Um cidadão português de 30 anos de idade, casado e pai, residente em Zofingen na Suíça, pode vir a ser condenado a uma pena de 14 anos de cadeia por violação.

O caso por que está a ser julgado teve início em 2009. Em Novembro desse ano João B., à altura com 22 anos, terá violado brutalmente uma mulher de 52 anos, funcionária de uma estação de serviço, em Oftringen no cantão Argóvia. O homem estava mascarado e não foi reconhecido. Durante cinco anos o João viveu tranquilamente na região, em Zofingen sempre no cantão Argóvia, sem ser reconhecido, até que em 2014 violou uma vizinha de 37 anos de idade e foi desmascarado.

Foi o modo de actuação no segundo caso que levou à resolução dos dois.
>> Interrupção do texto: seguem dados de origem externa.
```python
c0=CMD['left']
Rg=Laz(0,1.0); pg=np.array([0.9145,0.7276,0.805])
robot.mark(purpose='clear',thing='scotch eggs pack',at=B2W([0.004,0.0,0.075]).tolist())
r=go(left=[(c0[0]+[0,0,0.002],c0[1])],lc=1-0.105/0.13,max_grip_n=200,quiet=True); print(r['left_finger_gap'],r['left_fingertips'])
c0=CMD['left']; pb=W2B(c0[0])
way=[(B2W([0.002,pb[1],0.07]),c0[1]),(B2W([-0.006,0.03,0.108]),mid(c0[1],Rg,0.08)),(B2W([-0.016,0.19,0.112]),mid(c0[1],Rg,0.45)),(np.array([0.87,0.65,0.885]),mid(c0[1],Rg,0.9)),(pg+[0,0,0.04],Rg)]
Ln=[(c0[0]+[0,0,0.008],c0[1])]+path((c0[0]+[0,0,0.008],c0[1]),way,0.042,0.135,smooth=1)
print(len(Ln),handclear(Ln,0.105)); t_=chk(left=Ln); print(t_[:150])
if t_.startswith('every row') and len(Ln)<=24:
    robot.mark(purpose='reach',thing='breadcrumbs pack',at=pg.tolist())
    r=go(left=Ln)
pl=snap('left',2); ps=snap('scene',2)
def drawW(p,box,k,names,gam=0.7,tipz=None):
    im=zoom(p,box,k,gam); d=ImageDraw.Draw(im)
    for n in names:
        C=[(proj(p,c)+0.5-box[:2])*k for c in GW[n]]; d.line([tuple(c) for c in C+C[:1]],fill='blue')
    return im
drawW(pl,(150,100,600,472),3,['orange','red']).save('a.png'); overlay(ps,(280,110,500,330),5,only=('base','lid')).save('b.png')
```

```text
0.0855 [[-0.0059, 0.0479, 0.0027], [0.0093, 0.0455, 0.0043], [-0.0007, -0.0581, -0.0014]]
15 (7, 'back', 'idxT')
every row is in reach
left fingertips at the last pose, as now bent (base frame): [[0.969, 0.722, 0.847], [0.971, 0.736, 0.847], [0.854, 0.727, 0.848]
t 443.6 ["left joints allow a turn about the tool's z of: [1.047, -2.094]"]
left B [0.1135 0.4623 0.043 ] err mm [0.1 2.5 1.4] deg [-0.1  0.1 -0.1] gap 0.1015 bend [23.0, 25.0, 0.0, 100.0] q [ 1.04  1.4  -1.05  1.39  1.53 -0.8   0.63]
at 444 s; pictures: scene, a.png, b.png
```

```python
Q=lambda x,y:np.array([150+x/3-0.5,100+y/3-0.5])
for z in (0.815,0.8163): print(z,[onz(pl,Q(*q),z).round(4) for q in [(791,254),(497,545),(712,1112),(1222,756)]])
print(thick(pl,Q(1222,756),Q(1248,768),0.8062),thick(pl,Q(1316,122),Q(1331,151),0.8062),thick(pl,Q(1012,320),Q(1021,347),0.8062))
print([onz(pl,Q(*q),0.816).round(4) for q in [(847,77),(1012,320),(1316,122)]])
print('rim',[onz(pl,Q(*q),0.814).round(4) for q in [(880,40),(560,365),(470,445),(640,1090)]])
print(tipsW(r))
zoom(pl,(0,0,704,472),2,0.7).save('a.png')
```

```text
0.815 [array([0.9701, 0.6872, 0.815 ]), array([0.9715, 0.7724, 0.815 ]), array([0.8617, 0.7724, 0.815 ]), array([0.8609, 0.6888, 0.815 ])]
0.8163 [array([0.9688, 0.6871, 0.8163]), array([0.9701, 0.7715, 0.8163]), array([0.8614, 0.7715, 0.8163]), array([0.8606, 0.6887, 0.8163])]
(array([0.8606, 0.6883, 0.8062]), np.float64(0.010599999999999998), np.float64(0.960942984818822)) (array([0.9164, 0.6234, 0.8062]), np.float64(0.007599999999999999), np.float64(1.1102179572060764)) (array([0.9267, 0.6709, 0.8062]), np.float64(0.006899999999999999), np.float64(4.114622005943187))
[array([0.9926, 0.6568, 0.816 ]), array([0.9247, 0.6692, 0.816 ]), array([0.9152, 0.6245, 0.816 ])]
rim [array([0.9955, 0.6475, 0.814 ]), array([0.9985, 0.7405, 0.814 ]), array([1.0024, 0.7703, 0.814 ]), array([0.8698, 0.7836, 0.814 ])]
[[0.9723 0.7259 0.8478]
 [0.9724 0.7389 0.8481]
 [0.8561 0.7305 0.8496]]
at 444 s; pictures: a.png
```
Em meados de Dezembro de 2014 a vizinha saía da lavandaria do prédio para o seu apartamento. Quando ali chegou foi recebida por um indivíduo mascarado que impunhava uma faca com 30cm de lâmina. Ele agarrou-a e forçou-a a ter relações sexuais. Acabado o acto ele deesapareceu. A vítima aproveitou o momento e ligou para a senhoria.

Atada com fita adesiva

Apenas fui informada desloquei-em de imediato para o apartamento da minha inquilina e, encontrei-a estendida no chão ensanguentada e com as mãos atadas com fita adesiva” disse na altura a senhoria, uma senhora de 60 anos.
Mesmo mascarado estava certa que era o João B. o violador. João vivia no último andar do velho prédio. “Eu ouvi a sua respiração nas escadas” lembra ainda a proprietária.
Chamada a polícia deteve de imediato o homem. Momentos depois encontraram as suas roupas manchadas de sangue, o rolo da fita adesiva e a faca ensanguentada num pequeno repostilho nas escadas.
Analisado o DNA resultou que era compativel com o DNA recolhido em Novembro de 2009 no corpo e nas unhas da primeira vítima, em Oftringen.

Durante cinco anos o violador viveu impune na região

Naquela altura, uma empregada de uma loja de uma estação de serviço tinha acabado o seu turno de trabalho e, quando estava já na sua viatura, foi ali atacada por um homem mascarado. Arrastada para uma casa de jardim ali perto, a vítima foi obrigada a sexo oral e vaginal. Terminado o acto o violador desapareceu sem que a polícia o prende-se. Durante cinco anos o homem viveu irreconhecido na região.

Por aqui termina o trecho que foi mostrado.